Lack of official curiosity is just one reason for the poor statistics. Practitioners also labor to avoid scrutiny. Two strategies are common. Some Muslim men with additional wives living abroad arrange for relatives to sponsor visas that can bring them to the West without raising red flags. Others find second, third, or even fourth wives locally, sealing the deal in a nikah ceremony conducted by an imam. Because such marriages are performed under the state’s radar and have no legal standing, the wives enjoy none of the rights guaranteed to spousal partners.
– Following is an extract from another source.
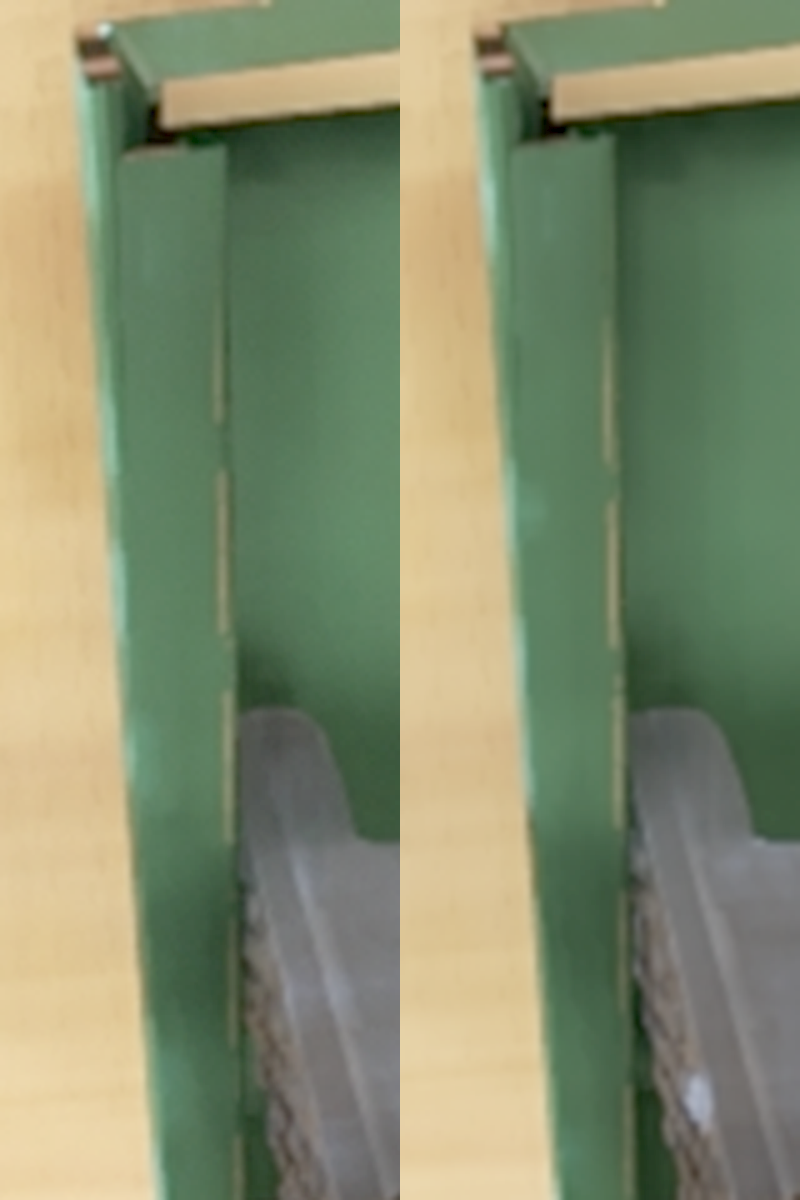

Concern about Islamic polygamy — whether in the West or East — has naturally been dismissed in some quarters as cultural imperialism. For example, Duke University professor Miriam Cooke argues that “polygamy can be liberating and empowering.” As Kay Hymowitz explains in City Journal, “Some women, [Cooke] continued, are relieved when their husbands take a new wife: they won’t have to service him so often. Or they might find they now have the freedom to take a lover. But, I ask, wouldn’t that be dangerous in places where adulteresses can be stoned to death? At any rate, how common is that? ‘I don’t know,’ Cooke answers, ‘I’m interested in discourse.’”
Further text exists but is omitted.